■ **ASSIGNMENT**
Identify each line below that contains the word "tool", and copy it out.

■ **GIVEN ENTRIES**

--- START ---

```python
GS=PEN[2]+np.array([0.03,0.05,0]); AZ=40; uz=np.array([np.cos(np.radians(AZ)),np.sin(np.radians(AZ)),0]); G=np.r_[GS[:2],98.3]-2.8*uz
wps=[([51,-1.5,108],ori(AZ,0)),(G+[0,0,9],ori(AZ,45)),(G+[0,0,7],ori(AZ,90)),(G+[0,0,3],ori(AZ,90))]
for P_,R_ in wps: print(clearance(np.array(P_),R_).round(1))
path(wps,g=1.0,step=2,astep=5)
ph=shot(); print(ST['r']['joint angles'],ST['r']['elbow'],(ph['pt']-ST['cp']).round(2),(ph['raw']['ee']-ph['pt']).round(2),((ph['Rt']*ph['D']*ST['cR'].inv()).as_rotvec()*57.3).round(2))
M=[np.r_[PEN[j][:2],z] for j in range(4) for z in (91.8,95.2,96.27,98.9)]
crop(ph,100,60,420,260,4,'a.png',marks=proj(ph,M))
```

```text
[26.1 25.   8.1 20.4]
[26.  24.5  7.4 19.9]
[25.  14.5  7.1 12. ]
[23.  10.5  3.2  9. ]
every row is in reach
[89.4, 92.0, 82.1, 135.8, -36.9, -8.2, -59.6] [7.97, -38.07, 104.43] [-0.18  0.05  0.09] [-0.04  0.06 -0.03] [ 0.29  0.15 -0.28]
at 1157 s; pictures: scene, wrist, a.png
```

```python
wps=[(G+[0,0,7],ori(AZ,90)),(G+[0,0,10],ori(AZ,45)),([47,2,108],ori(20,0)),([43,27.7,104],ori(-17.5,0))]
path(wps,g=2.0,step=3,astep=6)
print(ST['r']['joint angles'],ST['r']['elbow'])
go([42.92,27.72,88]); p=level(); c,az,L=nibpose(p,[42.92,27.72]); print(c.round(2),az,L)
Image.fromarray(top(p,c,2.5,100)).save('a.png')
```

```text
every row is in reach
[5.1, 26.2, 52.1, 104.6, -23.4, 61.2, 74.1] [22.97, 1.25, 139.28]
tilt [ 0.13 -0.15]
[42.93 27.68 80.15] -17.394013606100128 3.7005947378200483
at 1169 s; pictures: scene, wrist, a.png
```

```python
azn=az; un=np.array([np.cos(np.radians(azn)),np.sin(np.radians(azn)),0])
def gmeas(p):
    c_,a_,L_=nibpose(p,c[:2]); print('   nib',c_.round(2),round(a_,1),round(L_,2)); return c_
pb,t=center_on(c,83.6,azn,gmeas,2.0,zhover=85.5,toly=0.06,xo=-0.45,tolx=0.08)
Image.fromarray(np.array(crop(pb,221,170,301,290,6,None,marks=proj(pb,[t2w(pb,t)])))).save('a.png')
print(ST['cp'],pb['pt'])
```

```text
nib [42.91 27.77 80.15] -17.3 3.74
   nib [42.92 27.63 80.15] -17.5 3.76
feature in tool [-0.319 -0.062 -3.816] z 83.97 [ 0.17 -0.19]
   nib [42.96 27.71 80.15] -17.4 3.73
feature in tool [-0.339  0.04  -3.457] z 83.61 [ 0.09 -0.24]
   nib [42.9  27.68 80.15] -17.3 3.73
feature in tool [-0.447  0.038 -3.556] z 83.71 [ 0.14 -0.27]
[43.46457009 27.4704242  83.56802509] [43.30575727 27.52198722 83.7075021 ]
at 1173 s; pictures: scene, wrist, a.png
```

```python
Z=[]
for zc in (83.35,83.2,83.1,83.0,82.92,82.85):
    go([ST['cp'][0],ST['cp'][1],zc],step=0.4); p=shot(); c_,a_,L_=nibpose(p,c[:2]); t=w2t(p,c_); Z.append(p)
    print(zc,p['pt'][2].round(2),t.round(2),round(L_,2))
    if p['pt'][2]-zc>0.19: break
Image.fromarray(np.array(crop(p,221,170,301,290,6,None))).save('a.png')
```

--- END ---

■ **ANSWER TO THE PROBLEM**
feature in tool [-0.319 -0.062 -3.816] z 83.97 [ 0.17 -0.19]
feature in tool [-0.339  0.04  -3.457] z 83.61 [ 0.09 -0.24]
feature in tool [-0.447  0.038 -3.556] z 83.71 [ 0.14 -0.27]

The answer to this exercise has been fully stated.